また、眼球の硝子体にはヒアルロン酸が多く含まれ、眼球を球状に保つ役割などをしている。
また、ヒアルロン酸は、心臓弁や動脈に多く含まれており、血管の弾性やしなやかさを保つ役割をしている。従って、心臓弁や動脈でのヒアルロン酸不足は、動脈硬化、高血圧、脳卒中などの一つの要因となる。
ここで、特許文献1は、(a)グルコサミン又はその塩、及び(b)ガラクチュロン酸若しくはその塩、グルクロン酸若しくはその塩、及びグルクロノラクトンからなる群から選ばれる少なくとも1種を含む組成物が、ヒアルロン酸生成増強剤として使用できることを開示している。
項1. (a)リン脂質、及び(b)グルコサミン又はその塩を含むヒアルロン酸増量剤。
項2. リン脂質がグリセロリン脂質である項1に記載のヒアルロン酸増量剤。
項3. グリセロリン脂質が、レシチン、ホスファチジルセリン、ホスファチジルイノシトール、ホスファチジルコリン、及びホスファチジルエタノールアミンからなる群より選ばれる少なくとも1種である項2に記載のヒアルロン酸増量剤。

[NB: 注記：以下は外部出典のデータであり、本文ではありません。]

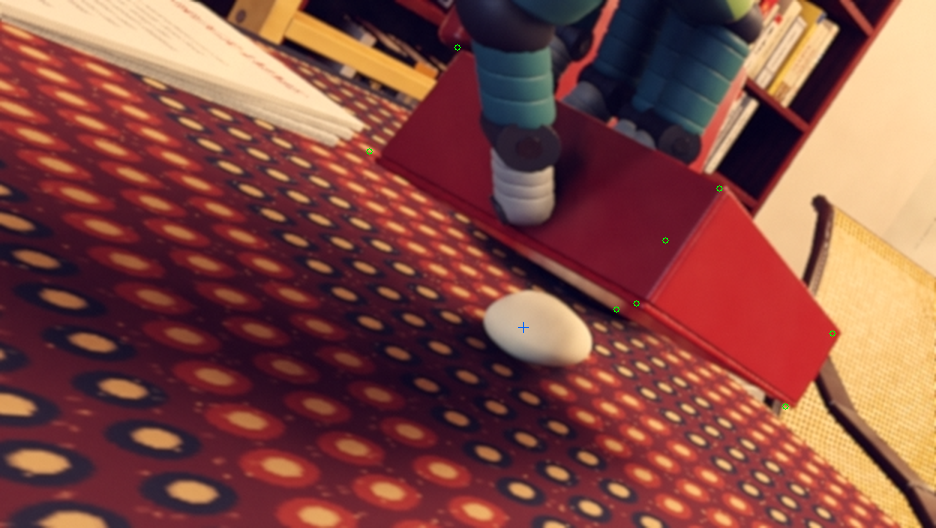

項4. グリセロリン脂質が、ホスファチジルセリン、及びホスファチジルイノシトールからなる群より選ばれる少なくとも1種である項2に記載のヒアルロン酸増量剤。
項5. グリセロリン脂質がホスファチジルセリン及びホスファチジルイノシトールである項2に記載のヒアルロン酸増量剤。
項6. ホスファチジルセリンとホスファチジルイノシトールとの重量比率が、乾燥重量に換算して、ホスファチジルセリン:ホスファチジルイノシトール=0.5〜20:1である項5に記載のヒアルロン酸増量剤。

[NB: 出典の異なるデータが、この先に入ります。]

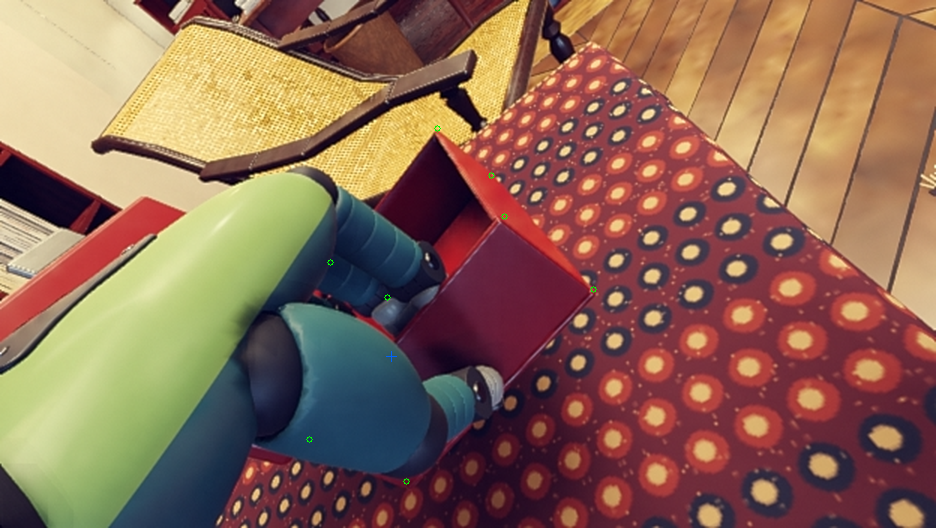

項7. (a)リン脂質と(b)グルコサミン又はその塩との重量比率が、乾燥重量に換算して、(a)リン脂質:(b)グルコサミン又はその塩=1:0.01〜50である項1〜6のいずれかに記載のヒアルロン酸増量剤。
従って、本発明のヒアルロン酸増量剤は、例えば、変形性膝関節症、関節リウマチのような関節疾患;ドライアイ、白内障のような角結膜上皮障害;アトピー性皮膚炎、乾皮症のような乾燥症状を呈する皮膚疾患などの予防、治療薬として有用である。また、乾燥肌の保湿用、シワ、タルミの軽減用の化粧品として有用である。さらに、上記関節疾患、角結膜上皮障害、皮膚乾燥症状などの緩和や、シワ、タルミの軽減を目的とした食品組成物として有用である。
また、本発明のヒアルロン酸増量剤の有効成分であるリン脂質及びグルコサミンは何れも天然物由来の成分であるため、本発明のヒアルロン酸増量剤は、安全であり、また自然に優しい方法で製造することができる。

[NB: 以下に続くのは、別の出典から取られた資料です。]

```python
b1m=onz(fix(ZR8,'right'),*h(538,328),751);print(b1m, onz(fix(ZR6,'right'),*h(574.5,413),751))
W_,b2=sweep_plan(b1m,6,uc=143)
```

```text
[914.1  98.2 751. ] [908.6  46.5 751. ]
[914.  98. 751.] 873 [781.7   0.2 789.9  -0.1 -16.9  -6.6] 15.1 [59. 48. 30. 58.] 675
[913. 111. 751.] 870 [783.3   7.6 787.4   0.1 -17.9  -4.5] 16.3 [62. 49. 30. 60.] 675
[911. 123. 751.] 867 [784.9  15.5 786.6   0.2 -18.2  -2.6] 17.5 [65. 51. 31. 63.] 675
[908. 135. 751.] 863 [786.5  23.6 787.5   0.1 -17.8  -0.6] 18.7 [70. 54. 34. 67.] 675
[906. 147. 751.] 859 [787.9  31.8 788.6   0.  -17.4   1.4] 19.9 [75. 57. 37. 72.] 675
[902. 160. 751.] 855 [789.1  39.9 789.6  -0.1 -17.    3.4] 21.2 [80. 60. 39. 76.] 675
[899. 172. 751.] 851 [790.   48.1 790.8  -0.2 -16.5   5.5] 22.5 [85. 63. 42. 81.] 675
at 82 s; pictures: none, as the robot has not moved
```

本発明のヒアルロン酸増量剤は、(a)リン脂質、及び(b)グルコサミン又はその塩を有効成分として含む。
(1)有効成分
リン脂質
リン脂質は、グリセロリン脂質、スフィンゴリン脂質の何れであってもよい。
グリセロリン脂質としては、それには限定されないが、ホスファチジン酸、ホスファチジルエタノールアミン、ホスファチジルコリン、ホスファチジルセリン、ホスファチジルイノシトール、ホスファチジルグリセロール、カルジオリピンのようなホスファチジン酸又はそのエステル;リゾホスファチジン酸、リゾホスファチジルエタノールアミン、リゾホスファチジルコリン、リゾホスファチジルセリン、リゾホスファチジルイノシトール、リゾホスファチジルグリセロールのようなリゾホスファチジン酸又はそのエステルが挙げられる。また、ホスファチジン酸又はそのエステルの混合物であるレシチンも使用できる。また、スフィンゴリン脂質としては、スフィンゴミエリンなどが挙げられる。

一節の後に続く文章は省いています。